Plutôt que de combattre la rente issue d’un monopole naturel par la nationalisation ou la réglementation, Baumol, Panzar et Willig soutiennent qu’il suffit de rendre ce monopole contestable. Dans cette perspective, la liberté de sortie constitue l’hypothèse fondamentale du marché contestable. Elle implique qu’une entreprise peut interrompre sa production et se retirer du secteur sans supporter de coûts irrécupérables. Autrement dit, un producteur peut abandonner le marché sans encourir d’autres dépenses que celles correspondant à la dépréciation normale du capital investi. La quasi-gratuité de la sortie conditionne d’ailleurs directement la liberté d’entrée. Il serait, en effet, trop risqué de pénétrer sur un marché même si on était en mesure de produire aussi efficacement que les entreprises en place.
C/ L’État doit orienter les décisions individuelles dans le sens de l’intérêt commun
Dans une économie de l’innovation, l’État a un rôle central à jouer dans l’éducation supérieure et dans la formation professionnelle. Selon Aghion, Cette et Cohen, la France pourrait y gagner économiquement des points de croissance et socialement grâce à davantage de mobilité sociale. En outre, le rapport Camdessus de 2004 réclamait « la constitution d’une commission chargée de recenser les réglementations trop restrictives en prenant en compte l’intérêt de tous les citoyens plutôt que l’intérêt particulier de telle profession ».

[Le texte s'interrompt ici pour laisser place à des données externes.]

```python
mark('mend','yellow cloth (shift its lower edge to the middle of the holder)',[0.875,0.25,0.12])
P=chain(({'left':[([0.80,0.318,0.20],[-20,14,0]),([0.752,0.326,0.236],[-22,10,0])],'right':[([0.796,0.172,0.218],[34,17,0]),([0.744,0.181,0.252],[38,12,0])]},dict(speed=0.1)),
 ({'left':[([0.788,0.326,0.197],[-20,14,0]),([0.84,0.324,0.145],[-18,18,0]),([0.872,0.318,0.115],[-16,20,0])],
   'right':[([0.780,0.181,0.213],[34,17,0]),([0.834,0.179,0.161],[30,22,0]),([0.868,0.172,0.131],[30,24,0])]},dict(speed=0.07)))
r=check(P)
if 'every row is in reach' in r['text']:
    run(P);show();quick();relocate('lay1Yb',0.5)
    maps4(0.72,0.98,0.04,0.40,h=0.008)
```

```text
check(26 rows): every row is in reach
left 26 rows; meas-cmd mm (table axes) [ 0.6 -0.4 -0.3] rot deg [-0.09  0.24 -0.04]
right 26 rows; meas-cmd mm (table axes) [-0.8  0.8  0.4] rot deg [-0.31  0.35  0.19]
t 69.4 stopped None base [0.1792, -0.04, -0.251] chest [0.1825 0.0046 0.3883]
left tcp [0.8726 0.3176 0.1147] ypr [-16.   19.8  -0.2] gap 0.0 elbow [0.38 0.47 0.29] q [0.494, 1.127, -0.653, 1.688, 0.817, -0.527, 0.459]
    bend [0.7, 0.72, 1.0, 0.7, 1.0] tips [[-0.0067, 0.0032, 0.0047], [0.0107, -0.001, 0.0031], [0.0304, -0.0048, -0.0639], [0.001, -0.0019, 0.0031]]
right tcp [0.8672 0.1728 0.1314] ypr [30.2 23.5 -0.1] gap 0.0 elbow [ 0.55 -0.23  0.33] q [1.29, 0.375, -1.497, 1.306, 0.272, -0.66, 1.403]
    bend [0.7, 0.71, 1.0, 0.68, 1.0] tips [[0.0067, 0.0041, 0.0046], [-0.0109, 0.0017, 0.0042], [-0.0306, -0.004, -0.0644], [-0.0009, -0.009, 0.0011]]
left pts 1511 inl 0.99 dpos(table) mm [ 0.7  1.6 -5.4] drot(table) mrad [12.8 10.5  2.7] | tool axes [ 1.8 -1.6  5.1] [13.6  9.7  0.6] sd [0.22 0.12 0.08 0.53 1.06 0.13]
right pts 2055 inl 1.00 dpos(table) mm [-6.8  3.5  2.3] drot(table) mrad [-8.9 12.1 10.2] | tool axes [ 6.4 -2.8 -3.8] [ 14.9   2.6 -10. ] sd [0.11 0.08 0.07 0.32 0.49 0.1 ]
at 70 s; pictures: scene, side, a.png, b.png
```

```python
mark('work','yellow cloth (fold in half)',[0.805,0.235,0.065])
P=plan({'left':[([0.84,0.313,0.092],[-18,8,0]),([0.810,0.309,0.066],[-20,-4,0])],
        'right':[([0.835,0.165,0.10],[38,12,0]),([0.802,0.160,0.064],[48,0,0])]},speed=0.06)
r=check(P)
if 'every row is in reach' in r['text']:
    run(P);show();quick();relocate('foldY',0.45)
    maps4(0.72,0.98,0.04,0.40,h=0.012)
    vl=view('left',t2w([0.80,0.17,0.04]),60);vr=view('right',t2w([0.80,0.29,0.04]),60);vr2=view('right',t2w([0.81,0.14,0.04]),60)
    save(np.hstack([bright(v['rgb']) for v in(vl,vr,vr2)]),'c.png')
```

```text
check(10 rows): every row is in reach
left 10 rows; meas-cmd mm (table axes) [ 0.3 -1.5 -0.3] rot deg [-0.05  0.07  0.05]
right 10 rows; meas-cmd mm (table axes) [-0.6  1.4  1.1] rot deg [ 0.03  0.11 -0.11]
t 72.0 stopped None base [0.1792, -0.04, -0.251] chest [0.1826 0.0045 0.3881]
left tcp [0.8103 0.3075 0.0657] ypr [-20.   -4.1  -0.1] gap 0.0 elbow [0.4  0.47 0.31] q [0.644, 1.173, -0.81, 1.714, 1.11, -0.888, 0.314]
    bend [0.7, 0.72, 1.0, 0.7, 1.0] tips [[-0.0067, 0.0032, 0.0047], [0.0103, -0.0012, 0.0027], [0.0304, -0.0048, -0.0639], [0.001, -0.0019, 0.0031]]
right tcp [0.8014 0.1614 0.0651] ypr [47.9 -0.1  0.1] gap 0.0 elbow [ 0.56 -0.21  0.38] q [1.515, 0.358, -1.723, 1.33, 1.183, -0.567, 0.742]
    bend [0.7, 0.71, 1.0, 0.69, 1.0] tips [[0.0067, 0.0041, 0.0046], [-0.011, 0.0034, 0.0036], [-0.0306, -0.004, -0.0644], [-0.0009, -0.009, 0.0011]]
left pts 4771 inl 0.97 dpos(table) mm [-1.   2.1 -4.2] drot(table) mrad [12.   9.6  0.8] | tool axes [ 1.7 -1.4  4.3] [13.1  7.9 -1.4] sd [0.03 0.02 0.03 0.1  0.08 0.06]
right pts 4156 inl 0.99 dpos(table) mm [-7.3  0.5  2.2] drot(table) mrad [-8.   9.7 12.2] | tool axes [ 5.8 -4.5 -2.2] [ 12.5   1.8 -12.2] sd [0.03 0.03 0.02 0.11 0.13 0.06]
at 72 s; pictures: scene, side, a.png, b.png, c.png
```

Face à une situation de rente de monopole, l’ouverture internationale peut constituer une solution. Ricardo défendait la libre importation du blé en Grande-Bretagne afin de stimuler la concurrence avec la production nationale et de contraindre les propriétaires fonciers à renoncer temporairement à leur rente. Toutefois, il n’avait pas envisagé que, dans certains secteurs industriels, les rendements puissent être croissants.
Dans les années 1980, Paul Krugman, Barbara J. Spencer et James A. Brander (Subventions à l’exportation et rivalité de part de marché internationale, 1985) vont montrer que le versement par l’État d’une subvention à la production destinée à casser la barrière à l’entrée sur le marché mondial est le moyen de faire d’un marché monopolistique un marché duopolistique stable. C’est notamment le cas de l’aéronautique. Cela ne sera possible que si chaque État accepte la politique commerciale stratégique mise en œuvre par l’autre. Dès lors, on obtient un second best.